To solve the given equation, we can simplify it step by step.
33^(2x) - 712^x + 4*4^(2x) = 0
Rewrite the terms using exponents:
3(3^x)^2 - 7(2^2 3^x) + 4(2^2)^x = 0
Now, let's simplify the terms further:
3(3^x)^2 = 3 9^x = 27^x7(2^2 3^x) = 283^x4(2^2)^x = 44^(2x) = 4 16^x
Substitute these values back into the original equation:
27^x - 283^x + 416^x = 0
Now, we have an equation with terms in a similar form. Let's rewrite it with a single base:
3^x = y
27^x = (3^3)^x = 3^(3x) = y^316^x = (4^2)^x = 4^(2x) = (2^2)^2x = 2^4x = (2^x)^4 = y^4
With these replacements, our equation becomes:
y^3 - 28y + 4y^4 = 0
Now, this equation is a quadratic equation in terms of y. Let's solve it to find the possible values of y, and then we can go back to find x.
0 = 4y^4 + y^3 - 28y
Let's factor this equation by factoring out y:
0 = y(4y^3 + y^2 - 28)
Now, let's factor the quadratic expression inside the parentheses:
0 = y(4y^2 - 7y + 4)
Factor the quadratic equation:
0 = y(4y^2 - 7y + 4)0 = y(4y^2 - 2y - 5y + 4)0 = y(2y(2y - 1) - 1(2y - 1))0 = y(2y - 1)(2y - 1)
Now, we have three possible solutions for y:
y = 0, y = 1/2, y = 1/2
Now, substitute back the values of y into 3^x = y:
Case 1: y = 03^x = 0This is not possible because 3 raised to any power will never equal 0.
Case 2: y = 1/23^x = 1/2Take the logarithm of both sides:x*log(3) = log(1/2)x = log(1/2)/log(3)
Case 3: y = 13^x = 1x = 0
To summarize, the possible solutions to the original equation are x = log(1/2)/log(3) or x = 0.
To solve the given equation, we can simplify it step by step.
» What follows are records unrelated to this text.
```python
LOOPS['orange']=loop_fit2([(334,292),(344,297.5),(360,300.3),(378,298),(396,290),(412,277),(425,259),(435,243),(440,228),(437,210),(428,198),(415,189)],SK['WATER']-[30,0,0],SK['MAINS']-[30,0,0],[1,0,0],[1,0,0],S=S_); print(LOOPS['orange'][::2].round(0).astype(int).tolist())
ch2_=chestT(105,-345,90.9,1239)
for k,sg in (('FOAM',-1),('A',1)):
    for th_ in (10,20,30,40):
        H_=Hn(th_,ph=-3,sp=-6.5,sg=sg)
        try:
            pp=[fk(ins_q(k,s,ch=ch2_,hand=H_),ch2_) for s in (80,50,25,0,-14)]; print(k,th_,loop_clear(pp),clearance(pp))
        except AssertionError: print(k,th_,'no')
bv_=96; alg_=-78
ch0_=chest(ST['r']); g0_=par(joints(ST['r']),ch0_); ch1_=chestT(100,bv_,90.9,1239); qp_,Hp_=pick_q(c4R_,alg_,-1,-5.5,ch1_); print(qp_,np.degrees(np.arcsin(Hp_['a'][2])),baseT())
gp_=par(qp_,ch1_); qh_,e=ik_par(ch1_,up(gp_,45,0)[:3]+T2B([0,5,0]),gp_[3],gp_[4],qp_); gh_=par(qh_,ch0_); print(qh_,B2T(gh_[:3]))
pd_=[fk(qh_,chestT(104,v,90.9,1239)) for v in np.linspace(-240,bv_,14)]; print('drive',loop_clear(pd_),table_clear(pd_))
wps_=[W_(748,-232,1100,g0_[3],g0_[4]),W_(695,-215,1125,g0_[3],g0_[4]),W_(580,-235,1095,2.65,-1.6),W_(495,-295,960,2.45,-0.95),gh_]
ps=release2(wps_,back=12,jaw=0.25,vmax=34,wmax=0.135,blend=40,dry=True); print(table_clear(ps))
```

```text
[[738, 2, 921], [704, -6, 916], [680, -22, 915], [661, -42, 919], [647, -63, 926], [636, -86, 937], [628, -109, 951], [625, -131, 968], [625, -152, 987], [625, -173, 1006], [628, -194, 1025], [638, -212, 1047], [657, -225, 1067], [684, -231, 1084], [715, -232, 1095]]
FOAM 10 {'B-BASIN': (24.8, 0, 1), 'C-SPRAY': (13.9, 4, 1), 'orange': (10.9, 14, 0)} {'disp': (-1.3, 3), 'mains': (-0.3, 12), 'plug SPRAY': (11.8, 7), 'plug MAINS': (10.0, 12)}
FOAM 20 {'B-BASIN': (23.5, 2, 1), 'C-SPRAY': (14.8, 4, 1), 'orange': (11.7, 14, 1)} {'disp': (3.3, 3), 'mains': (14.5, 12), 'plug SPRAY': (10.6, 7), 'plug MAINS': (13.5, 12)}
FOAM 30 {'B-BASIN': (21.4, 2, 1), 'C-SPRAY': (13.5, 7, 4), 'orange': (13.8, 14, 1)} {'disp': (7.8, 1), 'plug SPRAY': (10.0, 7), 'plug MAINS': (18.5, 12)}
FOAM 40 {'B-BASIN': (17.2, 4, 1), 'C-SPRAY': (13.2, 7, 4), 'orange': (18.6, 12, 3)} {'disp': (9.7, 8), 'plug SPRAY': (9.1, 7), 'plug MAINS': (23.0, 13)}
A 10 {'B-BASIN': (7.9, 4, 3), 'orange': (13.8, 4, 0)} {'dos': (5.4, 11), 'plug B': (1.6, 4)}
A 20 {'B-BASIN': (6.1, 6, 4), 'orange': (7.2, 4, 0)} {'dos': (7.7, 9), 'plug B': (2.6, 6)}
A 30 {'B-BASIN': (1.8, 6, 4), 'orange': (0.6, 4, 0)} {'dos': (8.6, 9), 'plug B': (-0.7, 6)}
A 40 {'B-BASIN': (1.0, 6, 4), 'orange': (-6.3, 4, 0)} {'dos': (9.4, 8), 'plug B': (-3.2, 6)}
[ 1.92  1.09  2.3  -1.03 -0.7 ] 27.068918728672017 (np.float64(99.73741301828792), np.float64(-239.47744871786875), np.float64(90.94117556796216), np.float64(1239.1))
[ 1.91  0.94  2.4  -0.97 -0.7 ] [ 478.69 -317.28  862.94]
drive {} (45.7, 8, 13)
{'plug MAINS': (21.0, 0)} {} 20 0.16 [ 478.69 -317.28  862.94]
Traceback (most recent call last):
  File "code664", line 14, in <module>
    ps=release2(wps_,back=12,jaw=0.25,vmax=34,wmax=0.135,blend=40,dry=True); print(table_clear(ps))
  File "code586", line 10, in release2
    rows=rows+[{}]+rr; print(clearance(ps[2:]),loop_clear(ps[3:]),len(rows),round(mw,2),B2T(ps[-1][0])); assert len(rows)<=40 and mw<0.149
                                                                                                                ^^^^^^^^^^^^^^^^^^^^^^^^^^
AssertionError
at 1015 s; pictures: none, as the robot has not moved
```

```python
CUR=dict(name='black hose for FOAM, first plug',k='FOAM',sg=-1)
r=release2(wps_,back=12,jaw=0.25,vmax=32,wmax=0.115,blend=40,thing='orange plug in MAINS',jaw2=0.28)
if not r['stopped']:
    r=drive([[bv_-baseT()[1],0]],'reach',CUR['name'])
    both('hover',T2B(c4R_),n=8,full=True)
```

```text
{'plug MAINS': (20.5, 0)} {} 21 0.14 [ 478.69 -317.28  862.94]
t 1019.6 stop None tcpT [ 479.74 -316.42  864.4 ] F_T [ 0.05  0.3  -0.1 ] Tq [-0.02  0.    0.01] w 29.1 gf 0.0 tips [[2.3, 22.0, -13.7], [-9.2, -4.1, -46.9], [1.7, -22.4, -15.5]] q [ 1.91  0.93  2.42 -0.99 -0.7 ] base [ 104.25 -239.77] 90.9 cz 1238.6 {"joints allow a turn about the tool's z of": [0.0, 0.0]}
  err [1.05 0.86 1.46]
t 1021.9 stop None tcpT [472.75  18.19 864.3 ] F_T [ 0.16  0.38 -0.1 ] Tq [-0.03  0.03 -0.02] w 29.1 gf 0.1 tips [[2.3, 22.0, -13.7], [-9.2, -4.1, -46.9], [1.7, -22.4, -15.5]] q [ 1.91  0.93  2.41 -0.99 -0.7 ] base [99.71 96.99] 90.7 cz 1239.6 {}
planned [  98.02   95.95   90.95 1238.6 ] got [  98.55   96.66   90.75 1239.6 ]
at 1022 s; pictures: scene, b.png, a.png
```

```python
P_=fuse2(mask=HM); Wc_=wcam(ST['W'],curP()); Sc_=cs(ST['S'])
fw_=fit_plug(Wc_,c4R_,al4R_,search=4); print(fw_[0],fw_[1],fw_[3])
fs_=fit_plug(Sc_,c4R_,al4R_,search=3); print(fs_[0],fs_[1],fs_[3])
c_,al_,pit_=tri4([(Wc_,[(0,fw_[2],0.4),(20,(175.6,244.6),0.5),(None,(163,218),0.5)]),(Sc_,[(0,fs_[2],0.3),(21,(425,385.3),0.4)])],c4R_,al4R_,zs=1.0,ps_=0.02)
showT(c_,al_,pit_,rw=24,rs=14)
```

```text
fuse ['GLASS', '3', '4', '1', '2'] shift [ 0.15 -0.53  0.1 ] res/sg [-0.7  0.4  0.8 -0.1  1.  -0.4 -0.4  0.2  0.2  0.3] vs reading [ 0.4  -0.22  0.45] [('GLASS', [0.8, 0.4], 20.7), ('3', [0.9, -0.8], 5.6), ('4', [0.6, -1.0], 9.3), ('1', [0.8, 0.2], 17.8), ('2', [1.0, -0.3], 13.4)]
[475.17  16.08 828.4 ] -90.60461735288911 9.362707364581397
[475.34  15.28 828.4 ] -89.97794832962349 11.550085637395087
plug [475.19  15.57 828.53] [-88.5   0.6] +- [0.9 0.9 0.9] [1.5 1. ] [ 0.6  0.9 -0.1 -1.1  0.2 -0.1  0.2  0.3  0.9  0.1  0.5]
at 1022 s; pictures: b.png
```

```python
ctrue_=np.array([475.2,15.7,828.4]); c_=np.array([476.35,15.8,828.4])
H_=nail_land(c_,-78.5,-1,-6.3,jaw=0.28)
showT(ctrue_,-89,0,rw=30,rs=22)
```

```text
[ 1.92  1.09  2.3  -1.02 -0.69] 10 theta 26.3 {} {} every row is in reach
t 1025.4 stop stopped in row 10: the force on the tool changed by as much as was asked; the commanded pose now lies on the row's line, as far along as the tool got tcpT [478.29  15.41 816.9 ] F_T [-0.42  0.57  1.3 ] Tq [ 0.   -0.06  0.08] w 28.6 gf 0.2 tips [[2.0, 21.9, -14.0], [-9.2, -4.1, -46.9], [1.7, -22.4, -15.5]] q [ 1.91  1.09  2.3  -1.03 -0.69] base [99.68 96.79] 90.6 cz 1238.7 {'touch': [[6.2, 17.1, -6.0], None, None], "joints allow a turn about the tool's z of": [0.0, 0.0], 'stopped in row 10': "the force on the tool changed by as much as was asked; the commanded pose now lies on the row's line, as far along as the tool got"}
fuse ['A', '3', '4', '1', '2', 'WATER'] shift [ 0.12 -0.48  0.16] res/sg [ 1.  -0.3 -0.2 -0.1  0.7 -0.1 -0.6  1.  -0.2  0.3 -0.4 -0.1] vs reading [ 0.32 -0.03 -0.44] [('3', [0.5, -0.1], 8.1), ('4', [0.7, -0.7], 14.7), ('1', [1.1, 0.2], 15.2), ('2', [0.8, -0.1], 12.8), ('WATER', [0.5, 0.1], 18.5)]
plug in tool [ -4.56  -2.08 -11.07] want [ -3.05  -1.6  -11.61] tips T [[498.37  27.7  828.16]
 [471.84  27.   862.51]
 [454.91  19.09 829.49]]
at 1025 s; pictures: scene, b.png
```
33^(2x) - 712^x + 4*4^(2x) = 0
Rewrite the terms using exponents:
3(3^x)^2 - 7(2^2 3^x) + 4(2^2)^x = 0
Now, let's simplify the terms further:
3(3^x)^2 = 3 9^x = 27^x
7(2^2 3^x) = 283^x
4(2^2)^x = 44^(2x) = 4 16^x
Substitute these values back into the original equation:
27^x - 283^x + 416^x = 0
Now, we have an equation with terms in a similar form. Let's rewrite it with a single base:
3^x = y
27^x = (3^3)^x = 3^(3x) = y^3
16^x = (4^2)^x = 4^(2x) = (2^2)^2x = 2^4x = (2^x)^4 = y^4
With these replacements, our equation becomes:
y^3 - 28y + 4y^4 = 0
Now, this equation is a quadratic equation in terms of y. Let's solve it to find the possible values of y, and then we can go back to find x.
0 = 4y^4 + y^3 - 28y
Let's factor this equation by factoring out y:
0 = y(4y^3 + y^2 - 28)
Now, let's factor the quadratic expression inside the parentheses:
0 = y(4y^2 - 7y + 4)
Factor the quadratic equation:
0 = y(4y^2 - 7y + 4)
0 = y(4y^2 - 2y - 5y + 4)
0 = y(2y(2y - 1) - 1(2y - 1))
0 = y(2y - 1)(2y - 1)
Now, we have three possible solutions for y:
y = 0, y = 1/2, y = 1/2
Now, substitute back the values of y into 3^x = y:
Case 1: y = 0
3^x = 0
This is not possible because 3 raised to any power will never equal 0.
Case 2: y = 1/2
3^x = 1/2
Take the logarithm of both sides:
x*log(3) = log(1/2)
x = log(1/2)/log(3)
Case 3: y = 1
3^x = 1
x = 0
To summarize, the possible solutions to the original equation are x = log(1/2)/log(3) or x = 0.